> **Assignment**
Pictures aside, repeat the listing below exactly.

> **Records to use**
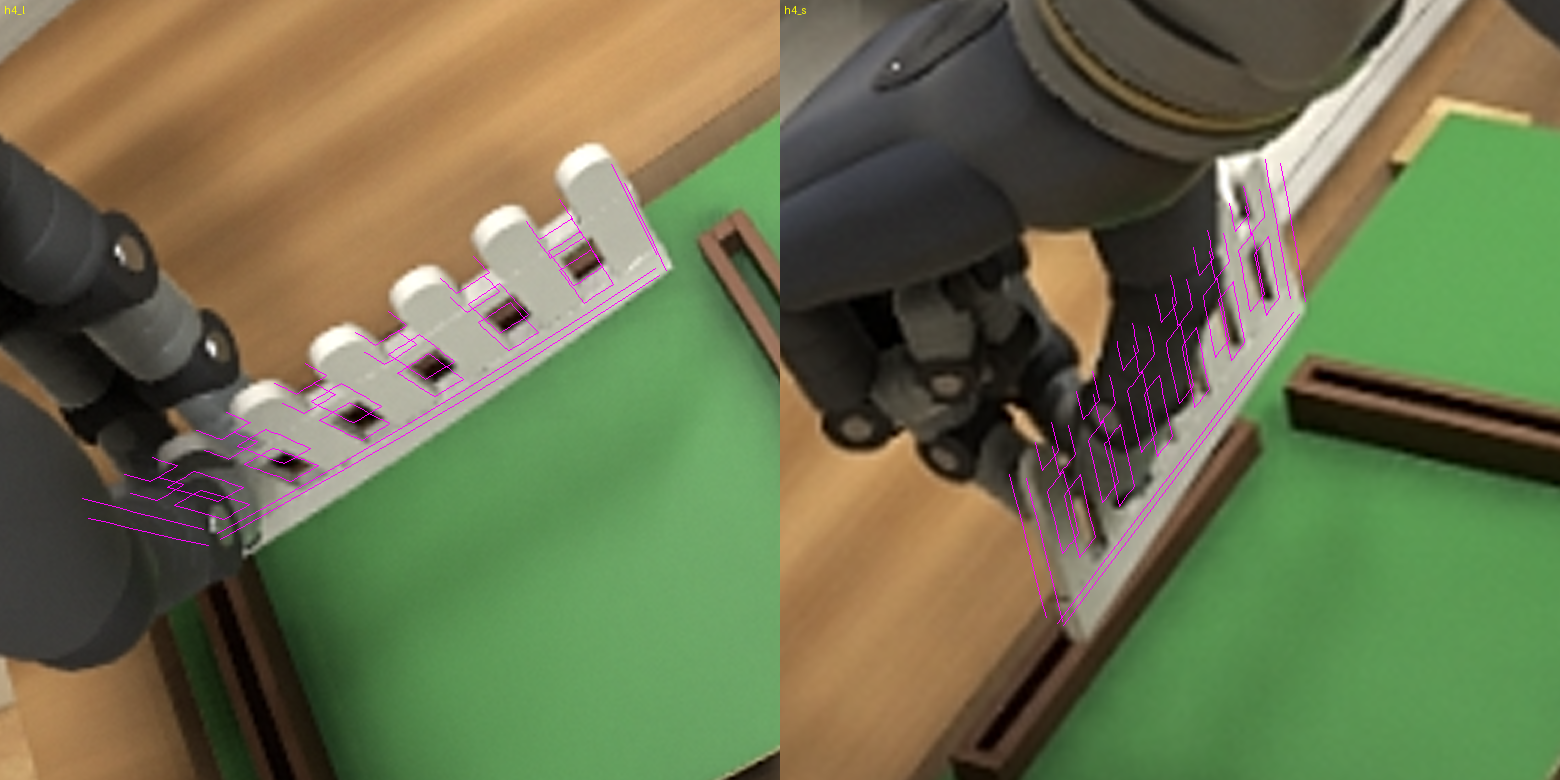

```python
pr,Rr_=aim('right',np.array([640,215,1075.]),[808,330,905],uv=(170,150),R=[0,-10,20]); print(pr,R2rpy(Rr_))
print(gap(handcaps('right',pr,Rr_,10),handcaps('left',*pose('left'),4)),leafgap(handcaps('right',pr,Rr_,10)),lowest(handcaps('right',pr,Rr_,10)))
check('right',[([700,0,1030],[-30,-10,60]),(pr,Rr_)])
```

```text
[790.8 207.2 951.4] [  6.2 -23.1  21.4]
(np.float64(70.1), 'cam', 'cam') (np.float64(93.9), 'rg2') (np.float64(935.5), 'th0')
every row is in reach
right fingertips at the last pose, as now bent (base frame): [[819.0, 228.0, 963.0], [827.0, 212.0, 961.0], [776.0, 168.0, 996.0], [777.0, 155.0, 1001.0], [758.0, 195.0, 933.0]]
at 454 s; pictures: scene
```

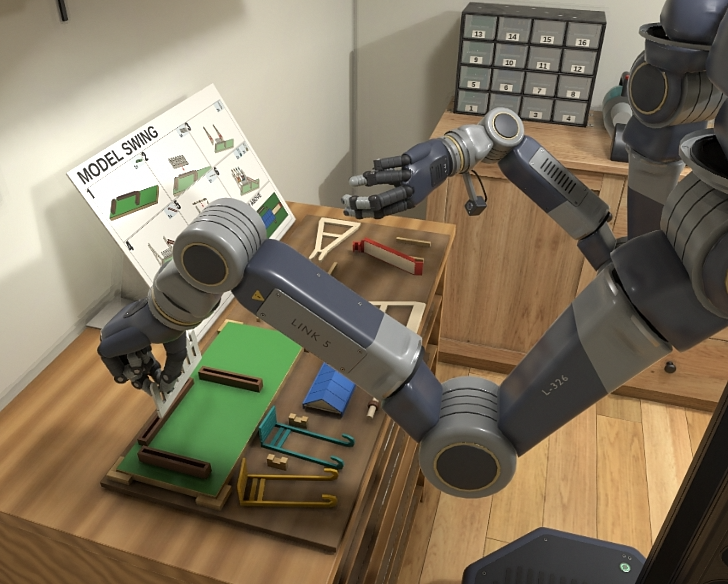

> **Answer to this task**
```python
pr,Rr_=aim('right',np.array([640,215,1075.]),[808,330,905],uv=(170,150),R=[0,-10,20]); print(pr,R2rpy(Rr_))
print(gap(handcaps('right',pr,Rr_,10),handcaps('left',*pose('left'),4)),leafgap(handcaps('right',pr,Rr_,10)),lowest(handcaps('right',pr,Rr_,10)))
check('right',[([700,0,1030],[-30,-10,60]),(pr,Rr_)])
```

```text
[790.8 207.2 951.4] [  6.2 -23.1  21.4]
(np.float64(70.1), 'cam', 'cam') (np.float64(93.9), 'rg2') (np.float64(935.5), 'th0')
every row is in reach
right fingertips at the last pose, as now bent (base frame): [[819.0, 228.0, 963.0], [827.0, 212.0, 961.0], [776.0, 168.0, 996.0], [777.0, 155.0, 1001.0], [758.0, 195.0, 933.0]]
at 454 s; pictures: scene
```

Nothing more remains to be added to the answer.